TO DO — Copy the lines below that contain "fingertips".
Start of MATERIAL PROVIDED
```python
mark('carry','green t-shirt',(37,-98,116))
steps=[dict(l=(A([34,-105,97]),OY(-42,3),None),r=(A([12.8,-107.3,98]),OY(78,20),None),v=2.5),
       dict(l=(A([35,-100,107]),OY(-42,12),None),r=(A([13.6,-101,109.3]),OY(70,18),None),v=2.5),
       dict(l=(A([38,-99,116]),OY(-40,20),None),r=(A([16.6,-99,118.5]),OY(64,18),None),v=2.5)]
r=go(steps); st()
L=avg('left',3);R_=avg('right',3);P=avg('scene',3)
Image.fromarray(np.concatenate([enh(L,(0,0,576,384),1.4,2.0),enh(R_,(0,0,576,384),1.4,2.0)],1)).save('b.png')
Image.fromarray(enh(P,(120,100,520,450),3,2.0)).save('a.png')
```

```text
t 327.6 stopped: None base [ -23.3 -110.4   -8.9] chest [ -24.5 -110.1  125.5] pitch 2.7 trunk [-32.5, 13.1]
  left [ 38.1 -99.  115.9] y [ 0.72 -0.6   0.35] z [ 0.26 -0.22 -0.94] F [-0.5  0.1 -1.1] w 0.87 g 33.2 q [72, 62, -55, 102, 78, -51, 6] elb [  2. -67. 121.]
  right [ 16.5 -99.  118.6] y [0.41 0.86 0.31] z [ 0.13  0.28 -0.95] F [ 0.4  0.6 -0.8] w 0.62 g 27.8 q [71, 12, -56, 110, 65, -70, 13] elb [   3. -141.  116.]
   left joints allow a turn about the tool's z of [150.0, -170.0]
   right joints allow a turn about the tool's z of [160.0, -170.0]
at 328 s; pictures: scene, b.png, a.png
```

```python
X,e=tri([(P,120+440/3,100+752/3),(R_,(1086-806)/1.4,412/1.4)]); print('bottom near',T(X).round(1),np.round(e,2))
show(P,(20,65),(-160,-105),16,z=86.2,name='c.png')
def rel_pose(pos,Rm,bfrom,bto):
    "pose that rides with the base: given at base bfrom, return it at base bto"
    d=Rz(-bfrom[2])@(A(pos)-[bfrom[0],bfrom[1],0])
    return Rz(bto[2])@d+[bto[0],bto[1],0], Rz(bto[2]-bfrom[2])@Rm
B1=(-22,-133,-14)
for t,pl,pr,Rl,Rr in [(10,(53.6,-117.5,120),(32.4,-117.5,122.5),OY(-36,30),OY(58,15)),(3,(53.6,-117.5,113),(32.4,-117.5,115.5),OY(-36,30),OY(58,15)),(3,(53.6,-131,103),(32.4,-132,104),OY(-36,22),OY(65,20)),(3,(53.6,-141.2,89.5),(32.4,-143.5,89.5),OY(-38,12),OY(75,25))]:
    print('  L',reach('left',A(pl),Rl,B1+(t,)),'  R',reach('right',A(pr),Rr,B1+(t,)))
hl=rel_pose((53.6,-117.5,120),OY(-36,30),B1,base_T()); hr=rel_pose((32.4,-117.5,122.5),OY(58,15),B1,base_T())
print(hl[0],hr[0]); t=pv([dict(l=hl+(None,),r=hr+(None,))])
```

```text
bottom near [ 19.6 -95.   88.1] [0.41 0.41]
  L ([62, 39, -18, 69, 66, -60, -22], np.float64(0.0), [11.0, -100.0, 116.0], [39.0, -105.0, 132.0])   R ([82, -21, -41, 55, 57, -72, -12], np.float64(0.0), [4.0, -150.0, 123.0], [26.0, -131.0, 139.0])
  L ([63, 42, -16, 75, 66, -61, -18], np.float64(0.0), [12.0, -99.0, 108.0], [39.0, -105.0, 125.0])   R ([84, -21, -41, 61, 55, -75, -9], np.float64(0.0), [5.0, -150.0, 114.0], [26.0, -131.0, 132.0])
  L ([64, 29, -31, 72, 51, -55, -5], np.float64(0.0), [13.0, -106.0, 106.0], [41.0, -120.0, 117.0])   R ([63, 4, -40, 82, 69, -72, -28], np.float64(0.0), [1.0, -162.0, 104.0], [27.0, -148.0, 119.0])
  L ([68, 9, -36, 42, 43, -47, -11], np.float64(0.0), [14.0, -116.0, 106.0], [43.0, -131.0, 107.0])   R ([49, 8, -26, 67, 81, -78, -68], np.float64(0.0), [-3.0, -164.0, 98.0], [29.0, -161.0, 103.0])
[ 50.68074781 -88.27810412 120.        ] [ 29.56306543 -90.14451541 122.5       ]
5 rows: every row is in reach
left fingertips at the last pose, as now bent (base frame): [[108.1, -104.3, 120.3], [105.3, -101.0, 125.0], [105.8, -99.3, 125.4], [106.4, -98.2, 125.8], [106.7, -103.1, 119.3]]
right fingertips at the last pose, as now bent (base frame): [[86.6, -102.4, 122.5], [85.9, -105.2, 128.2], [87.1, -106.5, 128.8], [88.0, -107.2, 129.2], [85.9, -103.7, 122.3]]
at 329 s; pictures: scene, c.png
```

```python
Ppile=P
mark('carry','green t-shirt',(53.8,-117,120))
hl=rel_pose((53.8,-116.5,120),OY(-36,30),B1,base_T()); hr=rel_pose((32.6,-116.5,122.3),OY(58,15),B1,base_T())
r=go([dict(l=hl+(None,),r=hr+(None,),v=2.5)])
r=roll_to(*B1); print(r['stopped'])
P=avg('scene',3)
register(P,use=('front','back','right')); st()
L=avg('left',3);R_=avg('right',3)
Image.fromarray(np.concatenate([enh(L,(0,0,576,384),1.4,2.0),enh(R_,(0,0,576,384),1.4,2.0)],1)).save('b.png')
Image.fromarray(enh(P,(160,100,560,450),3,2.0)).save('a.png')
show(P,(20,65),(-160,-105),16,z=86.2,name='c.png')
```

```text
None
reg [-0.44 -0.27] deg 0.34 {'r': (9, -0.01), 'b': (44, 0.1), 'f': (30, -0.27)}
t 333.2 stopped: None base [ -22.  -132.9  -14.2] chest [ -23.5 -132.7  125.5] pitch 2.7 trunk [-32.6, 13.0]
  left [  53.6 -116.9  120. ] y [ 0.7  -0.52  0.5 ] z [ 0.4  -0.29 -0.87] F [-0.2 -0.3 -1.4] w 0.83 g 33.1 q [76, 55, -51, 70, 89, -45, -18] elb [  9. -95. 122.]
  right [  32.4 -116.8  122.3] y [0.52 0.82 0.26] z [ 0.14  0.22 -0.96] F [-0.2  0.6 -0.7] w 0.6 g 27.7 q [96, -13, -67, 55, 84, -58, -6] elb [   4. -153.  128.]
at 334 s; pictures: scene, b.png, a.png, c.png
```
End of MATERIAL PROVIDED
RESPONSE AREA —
left fingertips at the last pose, as now bent (base frame): [[108.1, -104.3, 120.3], [105.3, -101.0, 125.0], [105.8, -99.3, 125.4], [106.4, -98.2, 125.8], [106.7, -103.1, 119.3]]
right fingertips at the last pose, as now bent (base frame): [[86.6, -102.4, 122.5], [85.9, -105.2, 128.2], [87.1, -106.5, 128.8], [88.0, -107.2, 129.2], [85.9, -103.7, 122.3]]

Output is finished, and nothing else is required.